Often, developer makes choice that's most fitting old HDD. That's to get maximum compression ratio regardless of decompression cost on CPU as HDD reads usually 80~120MB/s.
But then this heavy compression hits CPU wall with SSD and it can't pull from HDD more than 200~250MB/s. Change compression and you suddenly can read 1000~1500MB/s from NVMe per CPU core (with one thread). Run it with SMT and get maybe to 2GB/s.

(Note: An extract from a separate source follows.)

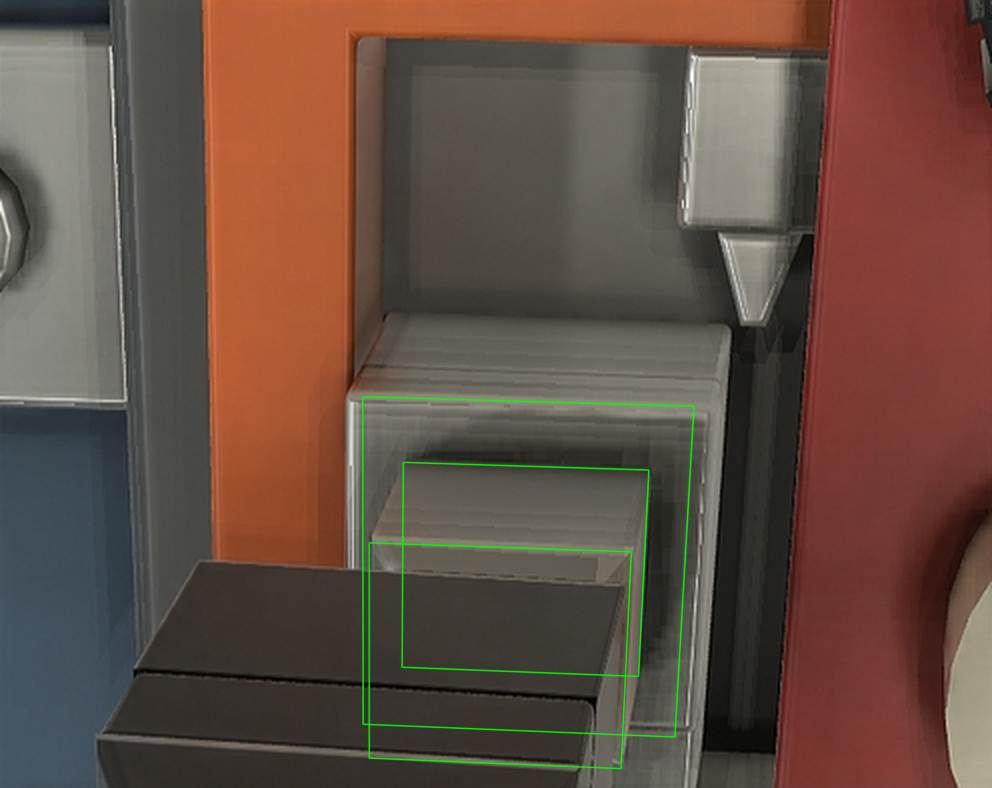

Is it an problem to sacrifice entire core when game is loading? (Thread that loads data from SSD with inefficient compression uses entire core anyway as it becomes limiting factor.) Or maybe two cores to get higher throughput? It depends if you really can(need) use all 8C/16T, your gaming PC has available, for rendering while game actually load data from storage. Answer to this is no. Games are at edge where 4C/8T is not OK (can't maximize fps under all usual gaming scenarios). Sometimes 6C/6T shows reduced performance too. But 6C/12T is OK.
And that summarizes current issue. Game engines often look backwards to support HDD. If they used tooling adequate for SSDs, then NVMe-s would already provide considerable boost too. If games were not dumb coded, but were bit more CPU aware, then many more workloads would have been spread across more cores.
Stupid java had parallelism built in for loops long time ago. Engine Developer should just ask simple question: "Is this CPU heavy loop self iterative or can it be parallelized?" And this applies to any processing.
Maybe I misunderstand you but game loading can not solved by game code optimization alone, check this from 8:11
These are old XBOX games coded for the current generation that uses a slow controller and HDD, the hardware and OS is what archives those loading speeds, not the game code.